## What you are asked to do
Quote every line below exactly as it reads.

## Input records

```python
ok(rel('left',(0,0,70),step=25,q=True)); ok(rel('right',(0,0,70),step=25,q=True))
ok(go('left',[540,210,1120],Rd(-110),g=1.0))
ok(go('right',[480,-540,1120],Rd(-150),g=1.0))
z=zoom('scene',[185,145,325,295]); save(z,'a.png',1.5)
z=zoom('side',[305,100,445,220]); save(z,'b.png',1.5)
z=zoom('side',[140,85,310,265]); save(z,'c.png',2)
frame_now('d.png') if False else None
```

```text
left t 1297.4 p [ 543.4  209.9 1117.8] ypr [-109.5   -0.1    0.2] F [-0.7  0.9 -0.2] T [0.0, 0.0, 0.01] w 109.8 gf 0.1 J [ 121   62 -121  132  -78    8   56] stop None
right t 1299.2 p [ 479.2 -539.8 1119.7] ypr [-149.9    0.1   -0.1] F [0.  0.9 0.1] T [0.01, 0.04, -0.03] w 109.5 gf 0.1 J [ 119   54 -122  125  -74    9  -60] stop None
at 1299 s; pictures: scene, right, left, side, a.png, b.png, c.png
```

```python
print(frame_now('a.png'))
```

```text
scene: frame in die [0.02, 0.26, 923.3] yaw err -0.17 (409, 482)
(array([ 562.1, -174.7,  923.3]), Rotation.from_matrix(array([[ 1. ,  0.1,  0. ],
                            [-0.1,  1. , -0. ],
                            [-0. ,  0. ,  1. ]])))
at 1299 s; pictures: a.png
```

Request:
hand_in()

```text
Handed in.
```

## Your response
```python
ok(rel('left',(0,0,70),step=25,q=True)); ok(rel('right',(0,0,70),step=25,q=True))
ok(go('left',[540,210,1120],Rd(-110),g=1.0))
ok(go('right',[480,-540,1120],Rd(-150),g=1.0))
z=zoom('scene',[185,145,325,295]); save(z,'a.png',1.5)
z=zoom('side',[305,100,445,220]); save(z,'b.png',1.5)
z=zoom('side',[140,85,310,265]); save(z,'c.png',2)
frame_now('d.png') if False else None
```

```text
left t 1297.4 p [ 543.4  209.9 1117.8] ypr [-109.5   -0.1    0.2] F [-0.7  0.9 -0.2] T [0.0, 0.0, 0.01] w 109.8 gf 0.1 J [ 121   62 -121  132  -78    8   56] stop None
right t 1299.2 p [ 479.2 -539.8 1119.7] ypr [-149.9    0.1   -0.1] F [0.  0.9 0.1] T [0.01, 0.04, -0.03] w 109.5 gf 0.1 J [ 119   54 -122  125  -74    9  -60] stop None
at 1299 s; pictures: scene, right, left, side, a.png, b.png, c.png
```

```python
print(frame_now('a.png'))
```

```text
scene: frame in die [0.02, 0.26, 923.3] yaw err -0.17 (409, 482)
(array([ 562.1, -174.7,  923.3]), Rotation.from_matrix(array([[ 1. ,  0.1,  0. ],
                            [-0.1,  1. , -0. ],
                            [-0. ,  0. ,  1. ]])))
at 1299 s; pictures: a.png
```

Request:
hand_in()

```text
Handed in.
```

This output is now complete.